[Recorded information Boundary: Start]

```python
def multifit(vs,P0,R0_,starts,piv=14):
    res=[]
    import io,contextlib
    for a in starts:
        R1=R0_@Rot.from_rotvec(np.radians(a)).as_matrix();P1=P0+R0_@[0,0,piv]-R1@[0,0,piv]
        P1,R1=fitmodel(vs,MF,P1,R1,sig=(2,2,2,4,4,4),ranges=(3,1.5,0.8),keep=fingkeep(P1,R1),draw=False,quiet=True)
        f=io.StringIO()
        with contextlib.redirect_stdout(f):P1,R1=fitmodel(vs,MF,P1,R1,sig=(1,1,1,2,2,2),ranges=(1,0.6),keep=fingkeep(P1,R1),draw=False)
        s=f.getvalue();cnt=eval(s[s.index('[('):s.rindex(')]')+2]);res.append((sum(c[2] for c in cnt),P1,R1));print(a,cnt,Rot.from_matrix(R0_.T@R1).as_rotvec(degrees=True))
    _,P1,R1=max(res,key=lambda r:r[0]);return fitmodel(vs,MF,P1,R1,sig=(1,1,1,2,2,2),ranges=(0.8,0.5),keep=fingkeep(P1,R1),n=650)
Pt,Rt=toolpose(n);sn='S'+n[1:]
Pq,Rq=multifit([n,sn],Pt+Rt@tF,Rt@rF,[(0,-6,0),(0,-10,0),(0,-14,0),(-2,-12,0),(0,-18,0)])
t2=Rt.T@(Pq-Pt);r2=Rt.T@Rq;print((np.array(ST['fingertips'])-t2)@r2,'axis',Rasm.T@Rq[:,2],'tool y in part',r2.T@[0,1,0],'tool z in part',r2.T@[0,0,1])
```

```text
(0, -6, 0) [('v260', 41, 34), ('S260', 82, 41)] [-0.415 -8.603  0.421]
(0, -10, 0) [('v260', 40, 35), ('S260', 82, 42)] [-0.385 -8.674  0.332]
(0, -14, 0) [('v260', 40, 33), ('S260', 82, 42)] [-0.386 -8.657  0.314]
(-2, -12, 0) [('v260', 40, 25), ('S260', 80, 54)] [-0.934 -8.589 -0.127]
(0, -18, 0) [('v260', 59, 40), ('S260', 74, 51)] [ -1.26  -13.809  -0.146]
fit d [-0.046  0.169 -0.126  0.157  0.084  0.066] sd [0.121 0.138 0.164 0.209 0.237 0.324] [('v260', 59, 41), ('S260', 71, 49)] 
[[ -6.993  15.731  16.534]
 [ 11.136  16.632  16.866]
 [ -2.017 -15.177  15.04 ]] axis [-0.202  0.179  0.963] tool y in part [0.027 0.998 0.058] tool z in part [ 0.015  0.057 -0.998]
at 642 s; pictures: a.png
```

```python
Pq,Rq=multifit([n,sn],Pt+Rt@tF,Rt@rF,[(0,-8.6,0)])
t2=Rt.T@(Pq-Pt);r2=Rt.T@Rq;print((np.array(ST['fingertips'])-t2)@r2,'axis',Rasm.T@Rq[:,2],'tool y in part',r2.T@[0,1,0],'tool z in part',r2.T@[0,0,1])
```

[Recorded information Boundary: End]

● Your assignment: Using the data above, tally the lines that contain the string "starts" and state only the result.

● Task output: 2